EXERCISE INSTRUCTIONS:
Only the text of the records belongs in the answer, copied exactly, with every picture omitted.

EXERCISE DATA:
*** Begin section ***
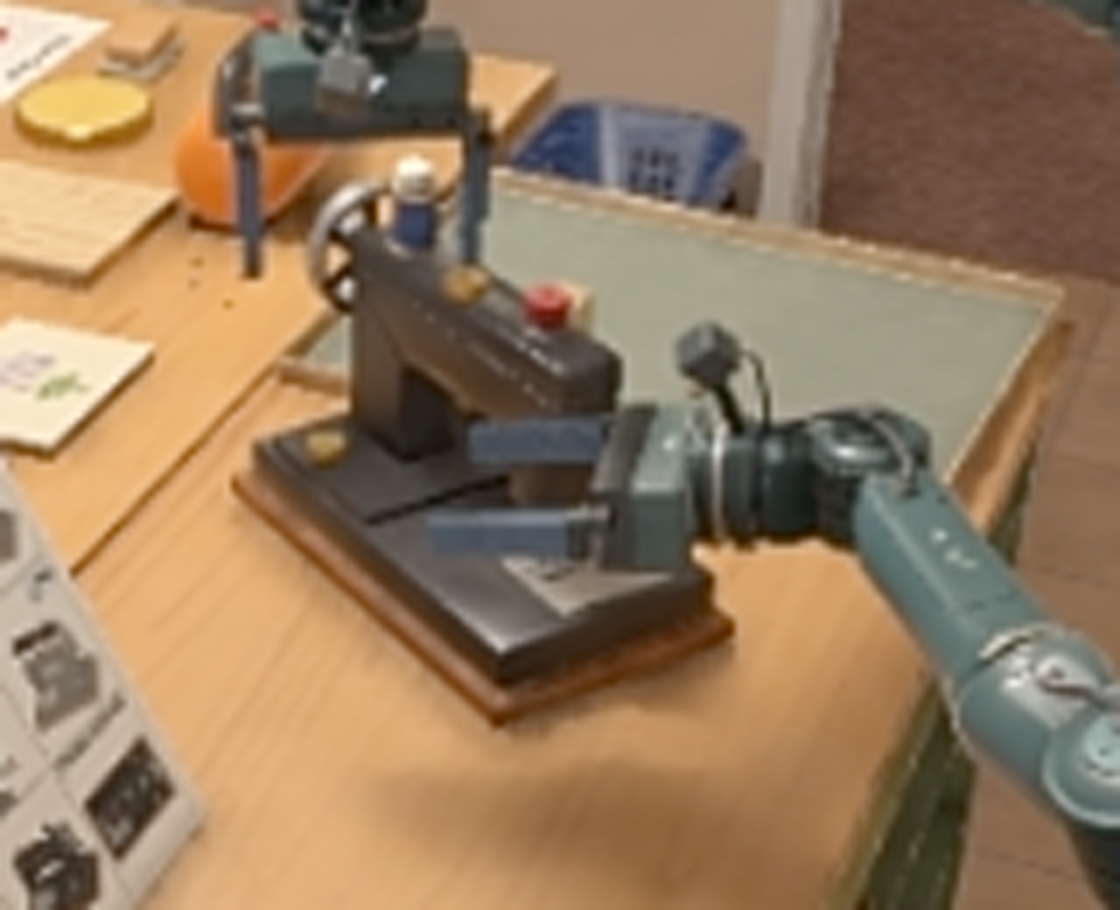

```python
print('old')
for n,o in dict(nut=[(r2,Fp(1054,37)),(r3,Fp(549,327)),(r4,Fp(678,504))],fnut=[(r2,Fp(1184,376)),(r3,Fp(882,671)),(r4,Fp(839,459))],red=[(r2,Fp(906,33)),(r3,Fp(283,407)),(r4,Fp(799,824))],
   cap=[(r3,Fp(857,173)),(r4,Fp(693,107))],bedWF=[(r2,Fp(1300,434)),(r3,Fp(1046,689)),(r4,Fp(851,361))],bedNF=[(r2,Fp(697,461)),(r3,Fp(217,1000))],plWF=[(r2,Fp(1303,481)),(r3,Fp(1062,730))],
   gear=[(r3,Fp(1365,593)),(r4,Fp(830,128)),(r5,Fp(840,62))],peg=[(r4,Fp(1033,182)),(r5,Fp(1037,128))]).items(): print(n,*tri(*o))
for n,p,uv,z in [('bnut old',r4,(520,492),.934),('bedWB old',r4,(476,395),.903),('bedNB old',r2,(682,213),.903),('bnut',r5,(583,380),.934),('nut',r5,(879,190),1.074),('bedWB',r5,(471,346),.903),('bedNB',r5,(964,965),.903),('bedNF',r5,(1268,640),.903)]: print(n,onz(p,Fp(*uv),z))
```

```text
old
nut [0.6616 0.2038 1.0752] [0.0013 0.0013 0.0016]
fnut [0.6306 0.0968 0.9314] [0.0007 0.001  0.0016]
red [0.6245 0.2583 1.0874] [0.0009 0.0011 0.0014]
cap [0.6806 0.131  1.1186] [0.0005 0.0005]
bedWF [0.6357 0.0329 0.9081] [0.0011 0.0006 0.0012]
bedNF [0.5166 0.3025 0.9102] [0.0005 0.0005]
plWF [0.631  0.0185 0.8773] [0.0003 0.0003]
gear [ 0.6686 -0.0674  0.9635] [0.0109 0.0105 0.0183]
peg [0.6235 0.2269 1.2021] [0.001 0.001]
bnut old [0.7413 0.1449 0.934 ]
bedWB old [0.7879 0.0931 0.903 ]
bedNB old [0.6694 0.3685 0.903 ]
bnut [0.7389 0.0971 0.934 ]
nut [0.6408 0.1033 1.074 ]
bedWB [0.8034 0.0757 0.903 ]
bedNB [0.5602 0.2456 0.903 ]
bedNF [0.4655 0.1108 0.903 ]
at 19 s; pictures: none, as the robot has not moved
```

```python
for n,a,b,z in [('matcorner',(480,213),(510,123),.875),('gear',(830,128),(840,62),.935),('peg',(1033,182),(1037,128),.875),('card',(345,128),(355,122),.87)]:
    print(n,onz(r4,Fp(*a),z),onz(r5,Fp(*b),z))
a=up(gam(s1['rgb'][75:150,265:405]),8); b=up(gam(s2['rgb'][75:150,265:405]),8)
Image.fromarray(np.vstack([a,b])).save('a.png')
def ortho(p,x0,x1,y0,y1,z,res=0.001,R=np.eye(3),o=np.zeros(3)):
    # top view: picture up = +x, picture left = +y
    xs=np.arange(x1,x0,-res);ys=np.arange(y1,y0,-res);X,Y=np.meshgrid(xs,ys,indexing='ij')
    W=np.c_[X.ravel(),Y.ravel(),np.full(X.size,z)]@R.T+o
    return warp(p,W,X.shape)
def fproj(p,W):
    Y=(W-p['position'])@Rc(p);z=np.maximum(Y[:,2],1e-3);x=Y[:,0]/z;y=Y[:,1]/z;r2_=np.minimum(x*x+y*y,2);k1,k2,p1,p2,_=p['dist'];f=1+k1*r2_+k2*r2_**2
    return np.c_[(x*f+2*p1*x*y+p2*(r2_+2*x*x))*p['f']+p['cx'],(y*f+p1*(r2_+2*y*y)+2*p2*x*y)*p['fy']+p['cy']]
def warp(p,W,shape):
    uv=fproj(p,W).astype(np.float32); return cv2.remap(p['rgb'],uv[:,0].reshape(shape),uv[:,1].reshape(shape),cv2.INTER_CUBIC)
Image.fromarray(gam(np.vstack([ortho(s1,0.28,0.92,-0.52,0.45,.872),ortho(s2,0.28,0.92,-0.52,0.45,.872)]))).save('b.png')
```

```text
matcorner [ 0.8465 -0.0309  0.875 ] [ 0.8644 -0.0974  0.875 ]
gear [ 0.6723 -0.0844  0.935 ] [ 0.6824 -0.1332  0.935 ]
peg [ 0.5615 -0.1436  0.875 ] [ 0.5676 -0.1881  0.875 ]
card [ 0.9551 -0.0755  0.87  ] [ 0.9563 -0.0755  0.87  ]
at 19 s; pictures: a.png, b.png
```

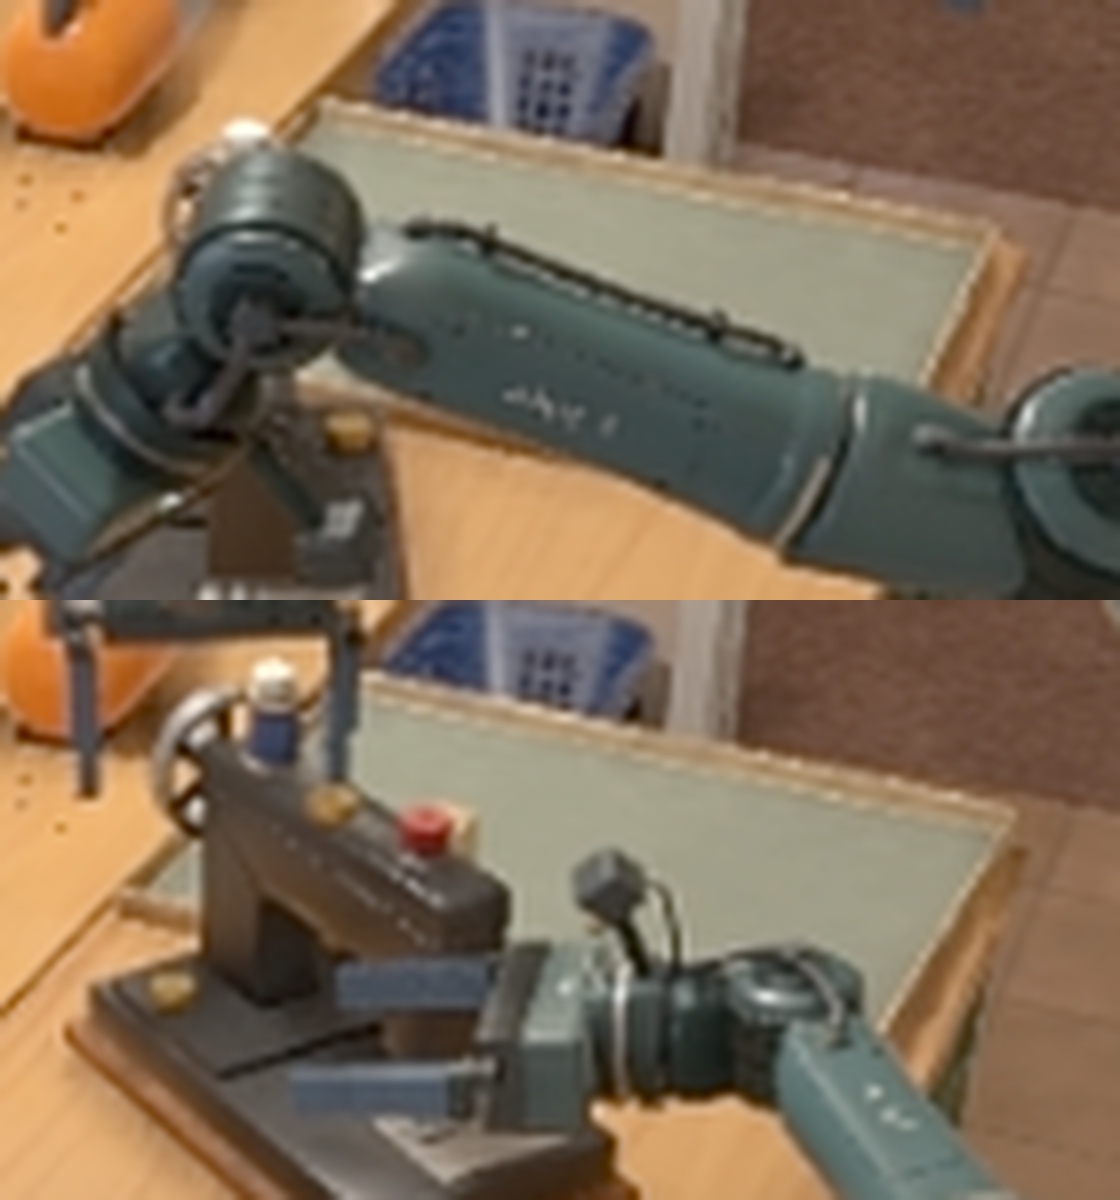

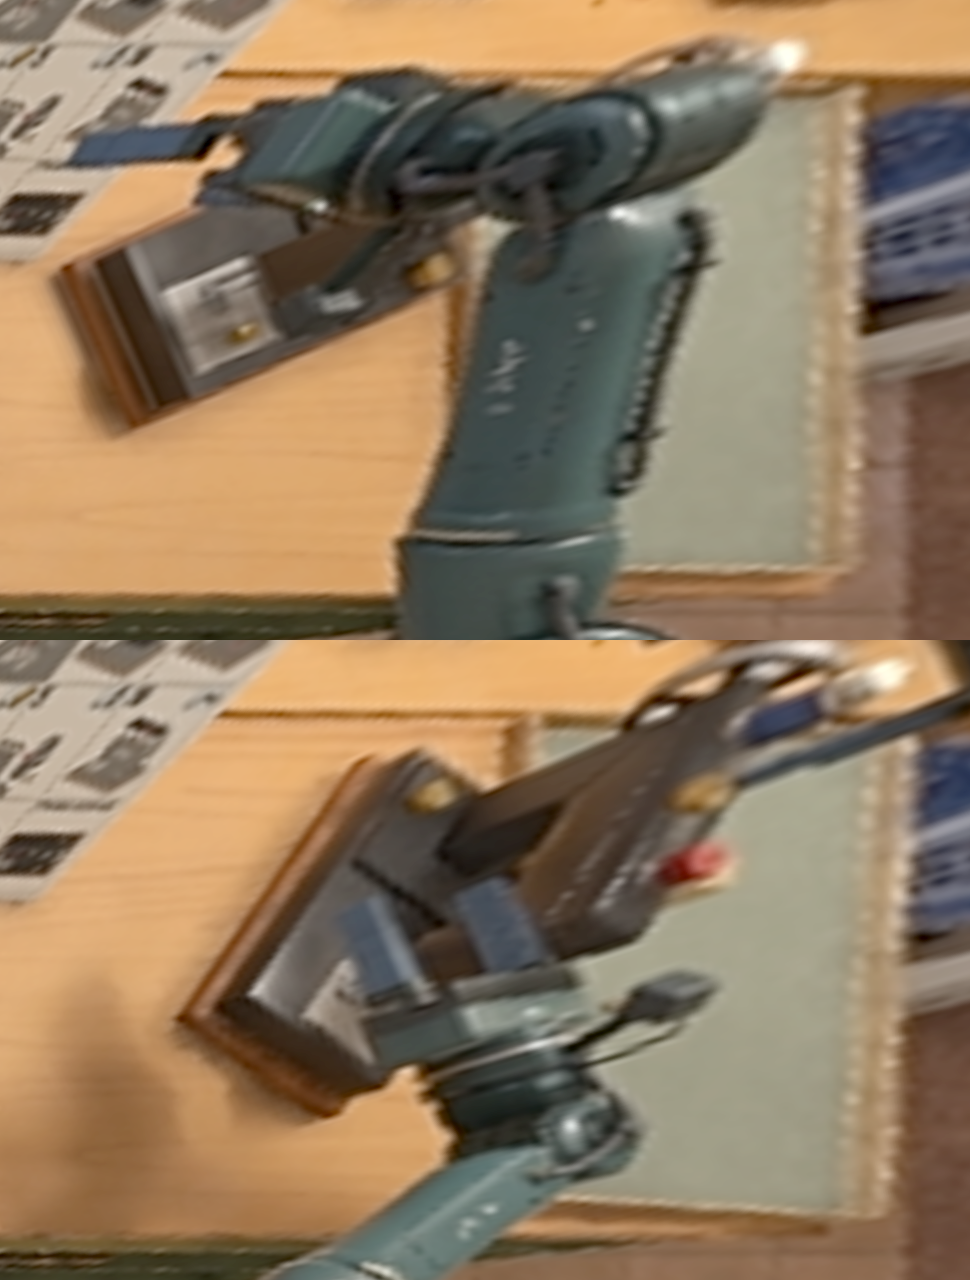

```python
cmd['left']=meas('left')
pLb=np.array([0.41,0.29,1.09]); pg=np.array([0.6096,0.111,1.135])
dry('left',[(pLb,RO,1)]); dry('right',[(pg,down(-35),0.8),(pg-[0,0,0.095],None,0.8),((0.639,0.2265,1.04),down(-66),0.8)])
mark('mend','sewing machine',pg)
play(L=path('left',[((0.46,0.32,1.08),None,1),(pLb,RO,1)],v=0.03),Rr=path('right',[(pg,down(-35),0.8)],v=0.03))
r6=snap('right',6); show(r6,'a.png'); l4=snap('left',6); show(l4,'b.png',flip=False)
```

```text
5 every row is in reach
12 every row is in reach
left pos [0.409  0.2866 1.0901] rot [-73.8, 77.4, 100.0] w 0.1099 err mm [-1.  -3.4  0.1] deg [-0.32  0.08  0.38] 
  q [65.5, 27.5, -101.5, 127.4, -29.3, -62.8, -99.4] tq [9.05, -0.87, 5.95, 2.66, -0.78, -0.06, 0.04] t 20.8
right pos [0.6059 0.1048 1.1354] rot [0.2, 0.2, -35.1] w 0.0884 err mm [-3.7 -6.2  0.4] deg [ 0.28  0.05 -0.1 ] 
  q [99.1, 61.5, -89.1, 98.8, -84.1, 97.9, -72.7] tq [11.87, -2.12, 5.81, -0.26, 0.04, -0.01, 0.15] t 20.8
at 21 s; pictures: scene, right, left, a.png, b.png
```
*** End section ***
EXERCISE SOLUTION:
```python
print('old')
for n,o in dict(nut=[(r2,Fp(1054,37)),(r3,Fp(549,327)),(r4,Fp(678,504))],fnut=[(r2,Fp(1184,376)),(r3,Fp(882,671)),(r4,Fp(839,459))],red=[(r2,Fp(906,33)),(r3,Fp(283,407)),(r4,Fp(799,824))],
   cap=[(r3,Fp(857,173)),(r4,Fp(693,107))],bedWF=[(r2,Fp(1300,434)),(r3,Fp(1046,689)),(r4,Fp(851,361))],bedNF=[(r2,Fp(697,461)),(r3,Fp(217,1000))],plWF=[(r2,Fp(1303,481)),(r3,Fp(1062,730))],
   gear=[(r3,Fp(1365,593)),(r4,Fp(830,128)),(r5,Fp(840,62))],peg=[(r4,Fp(1033,182)),(r5,Fp(1037,128))]).items(): print(n,*tri(*o))
for n,p,uv,z in [('bnut old',r4,(520,492),.934),('bedWB old',r4,(476,395),.903),('bedNB old',r2,(682,213),.903),('bnut',r5,(583,380),.934),('nut',r5,(879,190),1.074),('bedWB',r5,(471,346),.903),('bedNB',r5,(964,965),.903),('bedNF',r5,(1268,640),.903)]: print(n,onz(p,Fp(*uv),z))
```

```text
old
nut [0.6616 0.2038 1.0752] [0.0013 0.0013 0.0016]
fnut [0.6306 0.0968 0.9314] [0.0007 0.001  0.0016]
red [0.6245 0.2583 1.0874] [0.0009 0.0011 0.0014]
cap [0.6806 0.131  1.1186] [0.0005 0.0005]
bedWF [0.6357 0.0329 0.9081] [0.0011 0.0006 0.0012]
bedNF [0.5166 0.3025 0.9102] [0.0005 0.0005]
plWF [0.631  0.0185 0.8773] [0.0003 0.0003]
gear [ 0.6686 -0.0674  0.9635] [0.0109 0.0105 0.0183]
peg [0.6235 0.2269 1.2021] [0.001 0.001]
bnut old [0.7413 0.1449 0.934 ]
bedWB old [0.7879 0.0931 0.903 ]
bedNB old [0.6694 0.3685 0.903 ]
bnut [0.7389 0.0971 0.934 ]
nut [0.6408 0.1033 1.074 ]
bedWB [0.8034 0.0757 0.903 ]
bedNB [0.5602 0.2456 0.903 ]
bedNF [0.4655 0.1108 0.903 ]
at 19 s; pictures: none, as the robot has not moved
```

```python
for n,a,b,z in [('matcorner',(480,213),(510,123),.875),('gear',(830,128),(840,62),.935),('peg',(1033,182),(1037,128),.875),('card',(345,128),(355,122),.87)]:
    print(n,onz(r4,Fp(*a),z),onz(r5,Fp(*b),z))
a=up(gam(s1['rgb'][75:150,265:405]),8); b=up(gam(s2['rgb'][75:150,265:405]),8)
Image.fromarray(np.vstack([a,b])).save('a.png')
def ortho(p,x0,x1,y0,y1,z,res=0.001,R=np.eye(3),o=np.zeros(3)):
    # top view: picture up = +x, picture left = +y
    xs=np.arange(x1,x0,-res);ys=np.arange(y1,y0,-res);X,Y=np.meshgrid(xs,ys,indexing='ij')
    W=np.c_[X.ravel(),Y.ravel(),np.full(X.size,z)]@R.T+o
    return warp(p,W,X.shape)
def fproj(p,W):
    Y=(W-p['position'])@Rc(p);z=np.maximum(Y[:,2],1e-3);x=Y[:,0]/z;y=Y[:,1]/z;r2_=np.minimum(x*x+y*y,2);k1,k2,p1,p2,_=p['dist'];f=1+k1*r2_+k2*r2_**2
    return np.c_[(x*f+2*p1*x*y+p2*(r2_+2*x*x))*p['f']+p['cx'],(y*f+p1*(r2_+2*y*y)+2*p2*x*y)*p['fy']+p['cy']]
def warp(p,W,shape):
    uv=fproj(p,W).astype(np.float32); return cv2.remap(p['rgb'],uv[:,0].reshape(shape),uv[:,1].reshape(shape),cv2.INTER_CUBIC)
Image.fromarray(gam(np.vstack([ortho(s1,0.28,0.92,-0.52,0.45,.872),ortho(s2,0.28,0.92,-0.52,0.45,.872)]))).save('b.png')
```

```text
matcorner [ 0.8465 -0.0309  0.875 ] [ 0.8644 -0.0974  0.875 ]
gear [ 0.6723 -0.0844  0.935 ] [ 0.6824 -0.1332  0.935 ]
peg [ 0.5615 -0.1436  0.875 ] [ 0.5676 -0.1881  0.875 ]
card [ 0.9551 -0.0755  0.87  ] [ 0.9563 -0.0755  0.87  ]
at 19 s; pictures: a.png, b.png
```



```python
cmd['left']=meas('left')
pLb=np.array([0.41,0.29,1.09]); pg=np.array([0.6096,0.111,1.135])
dry('left',[(pLb,RO,1)]); dry('right',[(pg,down(-35),0.8),(pg-[0,0,0.095],None,0.8),((0.639,0.2265,1.04),down(-66),0.8)])
mark('mend','sewing machine',pg)
play(L=path('left',[((0.46,0.32,1.08),None,1),(pLb,RO,1)],v=0.03),Rr=path('right',[(pg,down(-35),0.8)],v=0.03))
r6=snap('right',6); show(r6,'a.png'); l4=snap('left',6); show(l4,'b.png',flip=False)
```

```text
5 every row is in reach
12 every row is in reach
left pos [0.409  0.2866 1.0901] rot [-73.8, 77.4, 100.0] w 0.1099 err mm [-1.  -3.4  0.1] deg [-0.32  0.08  0.38] 
  q [65.5, 27.5, -101.5, 127.4, -29.3, -62.8, -99.4] tq [9.05, -0.87, 5.95, 2.66, -0.78, -0.06, 0.04] t 20.8
right pos [0.6059 0.1048 1.1354] rot [0.2, 0.2, -35.1] w 0.0884 err mm [-3.7 -6.2  0.4] deg [ 0.28  0.05 -0.1 ] 
  q [99.1, 61.5, -89.1, 98.8, -84.1, 97.9, -72.7] tq [11.87, -2.12, 5.81, -0.26, 0.04, -0.01, 0.15] t 20.8
at 21 s; pictures: scene, right, left, a.png, b.png
```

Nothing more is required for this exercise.